Il en surgit parfois, de ces petites comètes anodines qui, en 160 pages, vous refont le monde en ricanant, déballent leur bibliothèque et leurs sarcasmes puis s’enfuient, fiers comme des rois. Frank Deroche, trente ans « et quelques mois », est le dernier prototype d’une longue dynastie de jeunes fanfarons érudits : bille en tête et miroir en main, il entre en littérature comme un pied tendre dans un saloon, avec des ambitions de révolutionnaire en culottes courtes et des blagues Carambar plein les poches. Qu’on y prenne garde : il est prêt à tout broyer sur son passage, et ne prendra ni gants ni pincettes pour dire leurs quatre vérités à ses aînés. Houellebecq, Despentes, Millet, Delerm ou Dustan tomberont donc sous les balles potaches du petit pistolet en plastique avec lequel il compte faire justice des gloires indues et plonger Saint-Germain-des-Prés dans la terreur. Juché sur ses échasses de quatre sous, notre cow-boy de kermesse scolaire ne tire hélas que dans l’eau : plates, un rien pathétiques, ses attaques font moins mouche que pitié (les derniers Duras, lance-t-il avec fracas, « ressemblent à du Nathalie Rheims sous Pertofran » : brillant, non ?).

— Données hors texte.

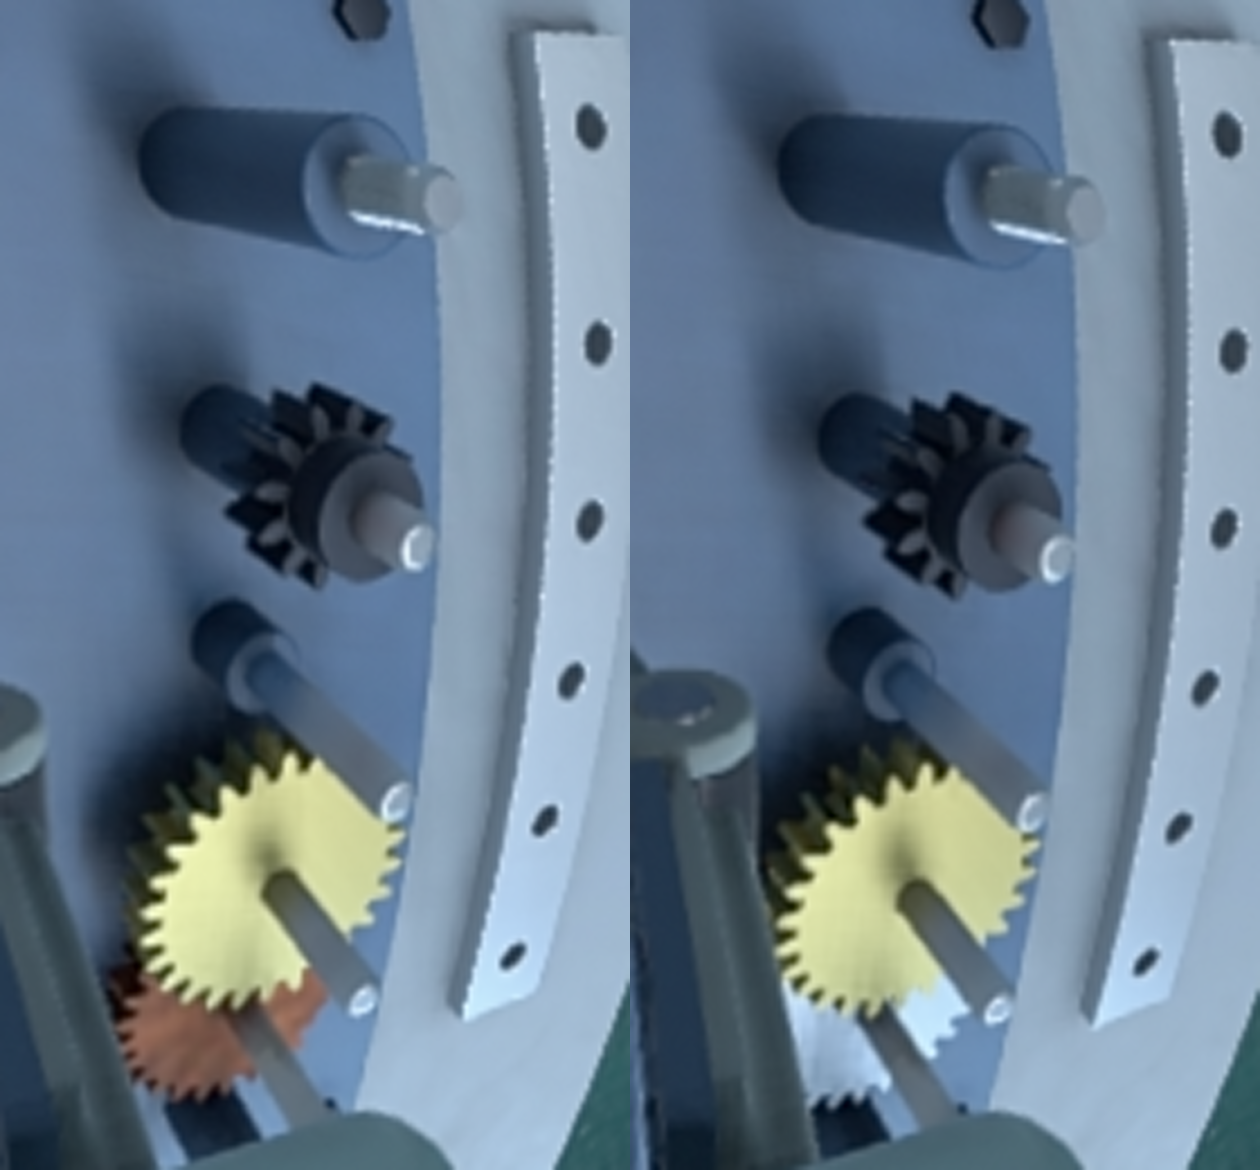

Quoi d’autre ? Un interminable catalogue de doléances adressé à Etienne de La Boétie, lequel n’avait rien demandé mais se retrouve propulsé au rang d’interlocuteur privilégié du romancier. Heureux homme. Frank Deroche lui confiera ses petits secrets d’hypocondriaque, lui fera partager une philosophie d’un cynisme en plein dans l’air du temps et testera sur lui ce dandysme potache qu’il tient à la perfection. Il l’entretiendra aussi de son corps, dévidera thérapies et médicaments avec la conviction que leur accumulation vaut poésie, évoquera une sexualité qu’il s’émerveille de détester et lui servira sur un plateau d’argent de petites phrases d’une causticité soigneusement étudiée (« Non, Etienne, je l’avoue, je n’ai jamais donné une pièce jaune à Bernadette C*** et David D*** pour les familles des petits cancéreux. Je ne mets pas en doute leur honnêteté, mais je trouve qu’eux aussi méprisent la maladie » : délicieusement impertinent, non ?).
Parodie en sous-main ? Satire de la littérature à fesses (« Je déteste la sexualité », confie-t-il) ? Uppercut au énième degré ? Triple coup pour rien. Frank Deroche surfe sur l’actualité, enfile les noms propres comme des perles, se trempe jusqu’à la taille dans ces flaques de l’autofiction qu’il fait mine de moquer, bâcle péniblement son texte en empilant comme elles viennent ses saillies spirituelles (« Glandes, muqueuses, orifices, sécrétions, comme vous me manqueriez si Michel Garretta ou Jacques Crozemarie renfilaient leur blouse ! ») et ses effets de manche. « Pendant longtemps, j’ai été malade pour intéresser les autres. Maintenant, je ne le serai que pour ceux qui s’intéressent à moi. » Formaté comme il l’est pour son époque, cela risque de faire du monde.